History

United States
- Name: Ganges
- Owner: W.S. Bullard, Boston
- Builder: Hugh R. McKay, East Boston
- Launched: 1854

United Kingdom
- Acquired: May 1863

General characteristics
- Class & type: Clipper
- Tons burthen: 1254 tons
- Length: 192 ft (59 m)
- Beam: 39 ft (12 m)
- Draft: 23 ft (7.0 m)

= Ganges (clipper) =

Ganges was an 1854 clipper ship built by Hugh R. McKay in East Boston. Although she was famed for a race with Flying Cloud and Bald Eagle, the race actually never took place.

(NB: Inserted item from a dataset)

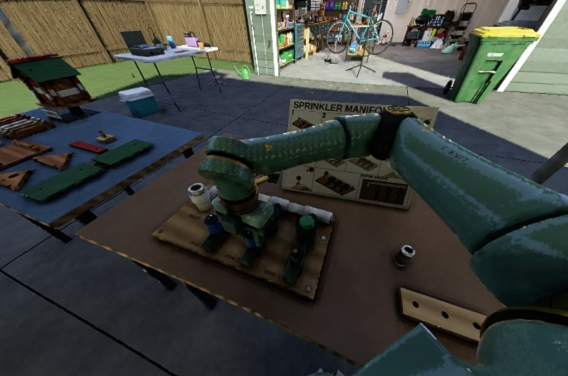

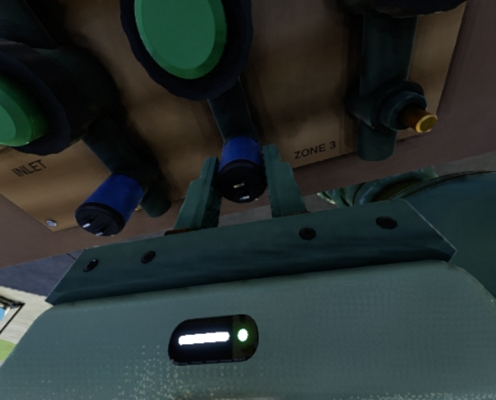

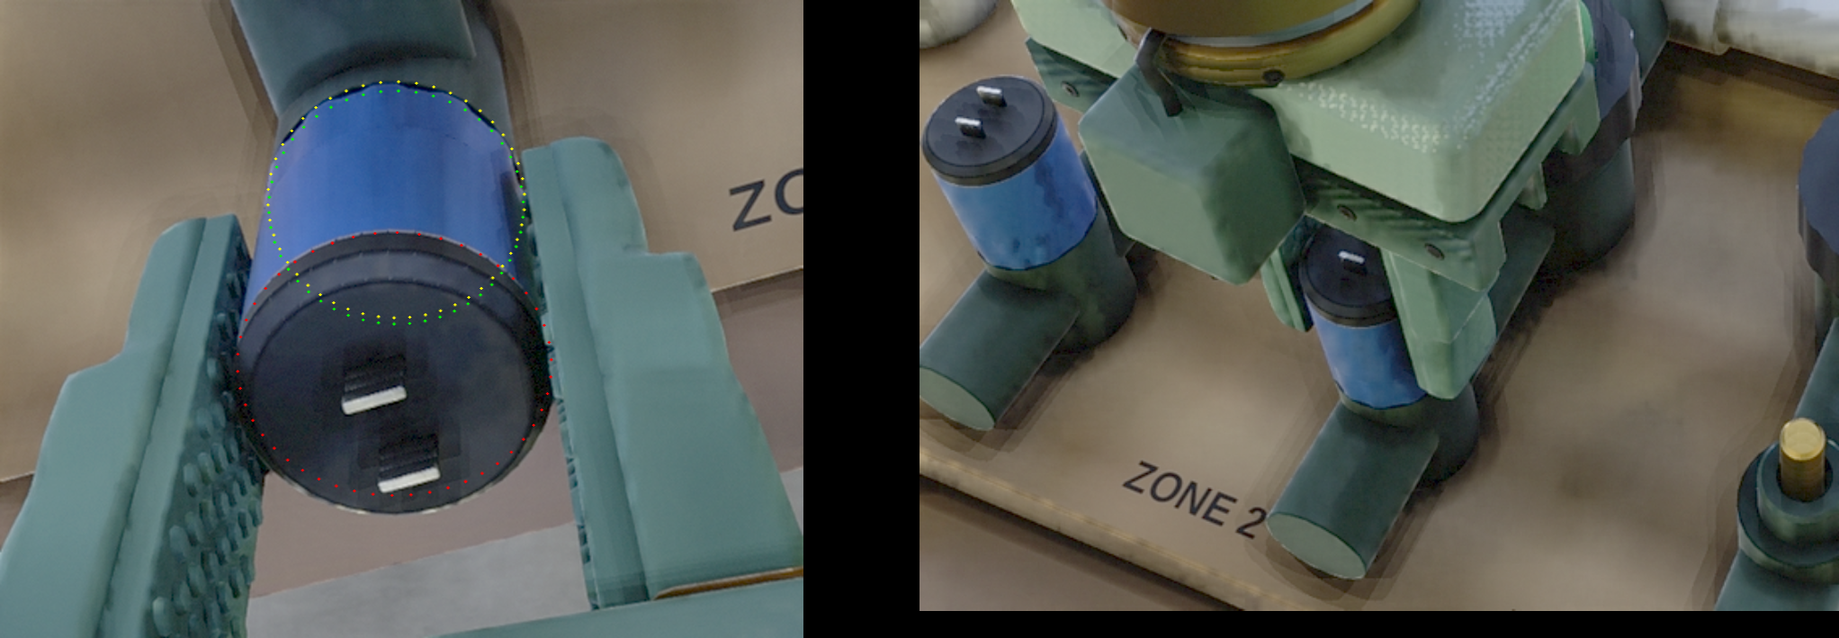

==Captain George Blunt Wendell==
Her captain, George Blunt Wendell (1831–1881) of Portsmouth, New Hampshire, who had apprenticed in the counting house of Goodwin & Coues, was known for his business acumen, unlike many ship masters of the day, who were "found to be a thorough seaman and smart navigator, but a poor merchant."

==Tale of race with Flying Cloud and Bald Eagle==
The tale of Ganges race with Flying Cloud and Bald Eagle is an example of how a gripping sea story can have no basis in fact. Arthur H. Clark recounts it as follows:

In 1851, two of the fastest clippers, Flying Cloud and Bald Eagle, left Whampoa laden with tea just two or three days after the Ganges. Ganges appears to have beaten her two rivals to Anjer, in a strong southwestern monsoon, and arrived at the English Channel on 16 December.

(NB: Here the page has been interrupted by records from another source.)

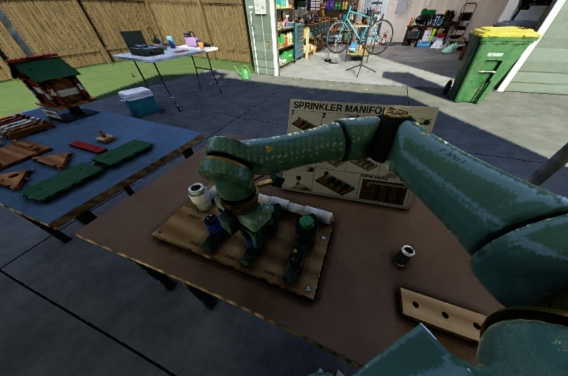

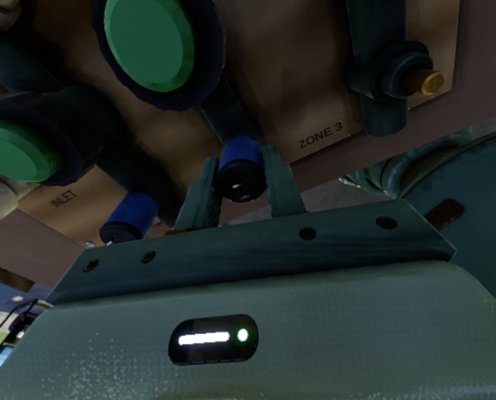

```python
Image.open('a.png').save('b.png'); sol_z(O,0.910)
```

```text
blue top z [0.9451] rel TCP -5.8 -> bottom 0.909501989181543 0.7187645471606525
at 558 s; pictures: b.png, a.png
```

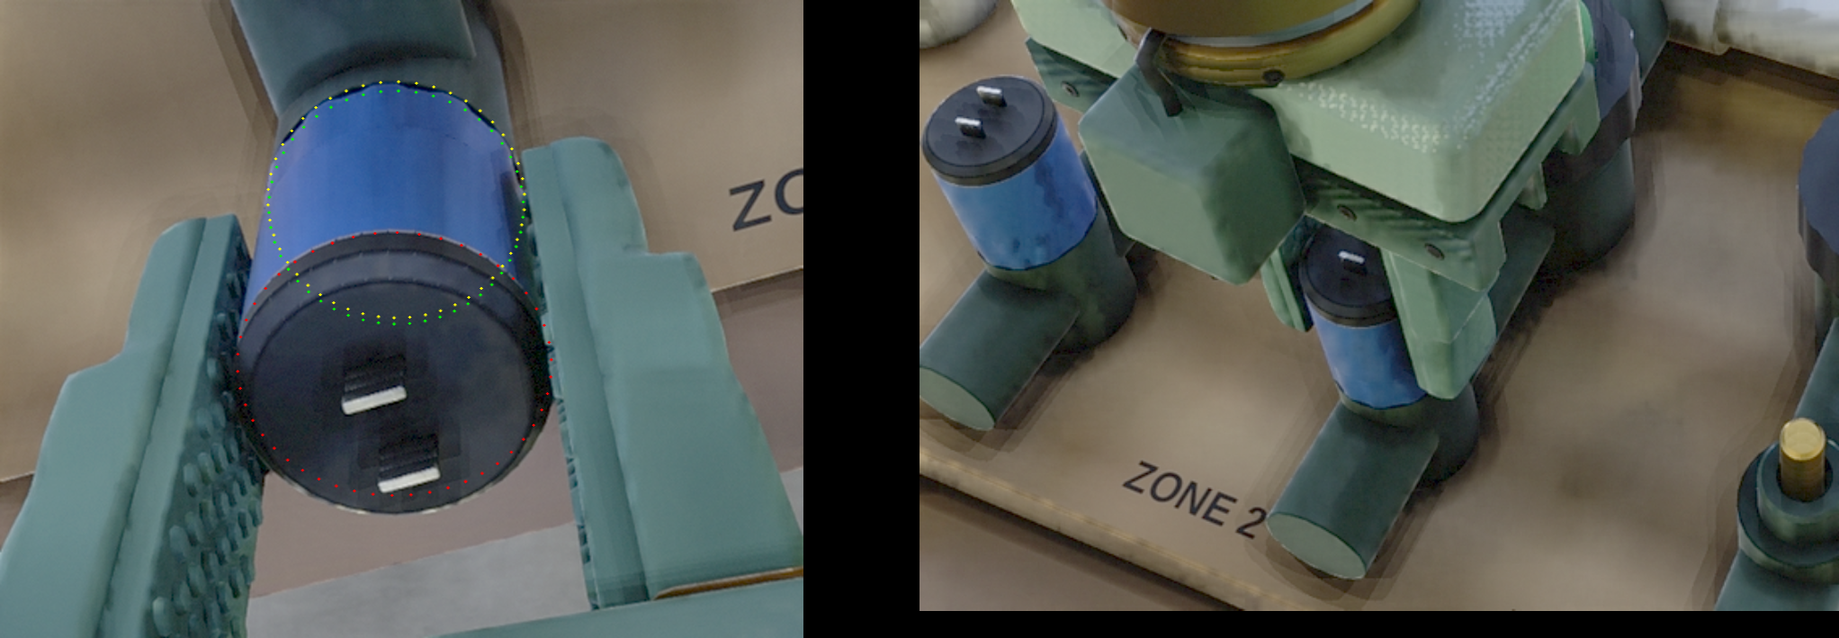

On the following morning at daylight we were off Portland, well inshore and under short sail, light winds from the northeast, and weather rather thick. About 8 A.m. the wind freshened and the haze cleared away, which showed two large and lofty ships two or three miles to windward of us. They proved to be our American friends, having their Stars and Stripes flying for a pilot. Captain Deas at once gave orders to hoist his signals for a pilot also, and as, by this time, several cutters were standing out from Weymouth, the Ganges, being farthest inshore got her pilot first on board. I said that I would land in the pilot-boat and go to London by rail, and would report the ship that night or next morning at Austin Friars. (She was consigned to my firm.) The breeze had considerably freshened before I got on board the pilot cutter, when the Ganges filled away on the port tack, and Captain Deas, contrary to his wont, for he was a very cautious man, crowded on all small sails. The Americans lost no time and were after him, and I had three hours' view of as fine an ocean race as I can wish to see; the wind being dead ahead, the ships were making short tacks. The Ganges showed herself to be the most weatherly of the three; and the gain on every tack inshore was obvious, neither did she seem to carry way behind in fore reaching. She arrived off Dungeness six hours before the other two, and was in the London docks twenty-four hours before the first, and thirty-six hours before the last of her opponents.' "

However, the Ganges in question is identified in various sources as a British ship, not an American clipper.
Clark adds:
"It is always unpleasant to spoil a really good story, but in this instance I feel constrained to point out that the Flying Cloud arrived at San Francisco on August 31, 1851, after her famous passage of 89 days from New York; it is therefore difficult to understand how she could have sailed from Wampoa on the Canton River on or about September 1st of that year, as stated by Mr. Cowper; while the Bald Eagle was not launched until 1852."